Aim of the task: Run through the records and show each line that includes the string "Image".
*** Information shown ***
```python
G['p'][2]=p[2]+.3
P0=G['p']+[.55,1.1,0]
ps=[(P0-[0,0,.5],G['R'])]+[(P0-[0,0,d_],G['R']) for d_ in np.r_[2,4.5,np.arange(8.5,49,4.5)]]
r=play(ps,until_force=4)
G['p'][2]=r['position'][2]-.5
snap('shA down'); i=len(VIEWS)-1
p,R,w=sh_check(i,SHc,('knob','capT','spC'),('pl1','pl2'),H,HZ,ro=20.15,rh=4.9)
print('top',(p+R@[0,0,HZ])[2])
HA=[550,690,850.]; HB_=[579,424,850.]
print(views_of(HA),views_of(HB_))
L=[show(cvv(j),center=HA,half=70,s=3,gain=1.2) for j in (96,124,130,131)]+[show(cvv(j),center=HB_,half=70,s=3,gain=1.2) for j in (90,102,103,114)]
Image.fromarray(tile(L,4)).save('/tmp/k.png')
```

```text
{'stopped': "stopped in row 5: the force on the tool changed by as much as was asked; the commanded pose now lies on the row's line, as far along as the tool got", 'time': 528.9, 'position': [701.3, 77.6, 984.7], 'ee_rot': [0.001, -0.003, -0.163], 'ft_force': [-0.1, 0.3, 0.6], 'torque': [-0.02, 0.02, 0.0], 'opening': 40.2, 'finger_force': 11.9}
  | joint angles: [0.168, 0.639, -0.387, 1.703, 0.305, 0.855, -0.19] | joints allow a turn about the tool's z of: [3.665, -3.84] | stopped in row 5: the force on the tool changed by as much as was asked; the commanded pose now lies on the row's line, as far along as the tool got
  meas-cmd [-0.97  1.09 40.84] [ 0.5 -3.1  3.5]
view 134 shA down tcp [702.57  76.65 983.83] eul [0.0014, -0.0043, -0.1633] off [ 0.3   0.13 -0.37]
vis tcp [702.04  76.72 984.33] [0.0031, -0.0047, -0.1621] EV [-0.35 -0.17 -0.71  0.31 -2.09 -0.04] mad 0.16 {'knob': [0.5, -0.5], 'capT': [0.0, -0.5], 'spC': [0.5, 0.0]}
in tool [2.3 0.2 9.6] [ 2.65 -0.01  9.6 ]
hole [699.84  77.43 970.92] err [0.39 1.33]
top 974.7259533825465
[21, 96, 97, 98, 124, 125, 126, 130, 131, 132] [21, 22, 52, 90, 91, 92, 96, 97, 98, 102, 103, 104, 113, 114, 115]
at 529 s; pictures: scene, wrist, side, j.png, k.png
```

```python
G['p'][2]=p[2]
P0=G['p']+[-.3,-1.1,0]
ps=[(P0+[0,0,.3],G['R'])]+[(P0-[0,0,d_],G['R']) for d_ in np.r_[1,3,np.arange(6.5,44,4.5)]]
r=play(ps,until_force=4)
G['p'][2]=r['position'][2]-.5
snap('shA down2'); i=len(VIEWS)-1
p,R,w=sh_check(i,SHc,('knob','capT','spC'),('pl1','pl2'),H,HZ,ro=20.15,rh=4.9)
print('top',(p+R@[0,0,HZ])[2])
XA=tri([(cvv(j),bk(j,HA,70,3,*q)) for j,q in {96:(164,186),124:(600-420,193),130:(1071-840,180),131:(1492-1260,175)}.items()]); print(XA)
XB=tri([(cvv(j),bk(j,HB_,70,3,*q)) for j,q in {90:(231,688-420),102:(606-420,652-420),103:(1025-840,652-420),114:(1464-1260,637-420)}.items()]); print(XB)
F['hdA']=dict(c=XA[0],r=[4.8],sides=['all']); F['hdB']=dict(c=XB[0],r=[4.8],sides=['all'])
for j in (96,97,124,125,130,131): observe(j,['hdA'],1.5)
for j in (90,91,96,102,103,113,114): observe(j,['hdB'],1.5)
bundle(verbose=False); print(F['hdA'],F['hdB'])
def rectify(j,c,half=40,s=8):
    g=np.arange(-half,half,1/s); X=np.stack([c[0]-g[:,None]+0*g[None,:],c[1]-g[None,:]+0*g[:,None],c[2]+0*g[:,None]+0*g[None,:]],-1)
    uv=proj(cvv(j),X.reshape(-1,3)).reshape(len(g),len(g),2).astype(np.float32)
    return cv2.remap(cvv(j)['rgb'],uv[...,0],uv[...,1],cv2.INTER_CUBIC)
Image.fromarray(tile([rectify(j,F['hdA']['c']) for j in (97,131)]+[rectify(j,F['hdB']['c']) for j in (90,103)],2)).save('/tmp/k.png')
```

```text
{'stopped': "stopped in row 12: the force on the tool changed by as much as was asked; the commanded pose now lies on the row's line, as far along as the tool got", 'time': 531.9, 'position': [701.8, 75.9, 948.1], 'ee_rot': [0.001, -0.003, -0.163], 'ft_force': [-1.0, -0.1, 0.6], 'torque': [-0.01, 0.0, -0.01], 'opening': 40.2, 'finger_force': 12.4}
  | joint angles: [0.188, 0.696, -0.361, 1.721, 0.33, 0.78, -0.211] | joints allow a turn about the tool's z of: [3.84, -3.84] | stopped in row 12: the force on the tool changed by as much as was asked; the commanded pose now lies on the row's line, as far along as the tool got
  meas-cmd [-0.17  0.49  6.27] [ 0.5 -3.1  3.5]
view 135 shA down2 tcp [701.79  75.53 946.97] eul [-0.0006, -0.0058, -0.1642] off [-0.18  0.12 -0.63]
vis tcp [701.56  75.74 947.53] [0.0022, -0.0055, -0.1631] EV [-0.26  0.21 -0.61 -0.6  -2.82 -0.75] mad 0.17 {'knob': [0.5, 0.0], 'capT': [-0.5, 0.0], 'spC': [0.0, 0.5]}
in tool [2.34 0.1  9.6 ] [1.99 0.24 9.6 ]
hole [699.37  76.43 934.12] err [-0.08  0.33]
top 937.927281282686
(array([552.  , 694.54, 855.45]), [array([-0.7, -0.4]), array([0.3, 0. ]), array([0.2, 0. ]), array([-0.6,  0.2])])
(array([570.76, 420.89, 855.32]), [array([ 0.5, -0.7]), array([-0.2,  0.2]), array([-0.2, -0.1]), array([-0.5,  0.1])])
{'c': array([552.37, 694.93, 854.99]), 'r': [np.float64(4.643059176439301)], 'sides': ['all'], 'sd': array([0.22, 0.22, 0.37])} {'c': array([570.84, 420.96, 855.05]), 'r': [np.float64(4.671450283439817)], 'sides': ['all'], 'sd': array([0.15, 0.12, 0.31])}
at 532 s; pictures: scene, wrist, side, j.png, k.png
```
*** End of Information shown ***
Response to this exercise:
Image.fromarray(tile(L,4)).save('/tmp/k.png')
Image.fromarray(tile([rectify(j,F['hdA']['c']) for j in (97,131)]+[rectify(j,F['hdB']['c']) for j in (90,103)],2)).save('/tmp/k.png')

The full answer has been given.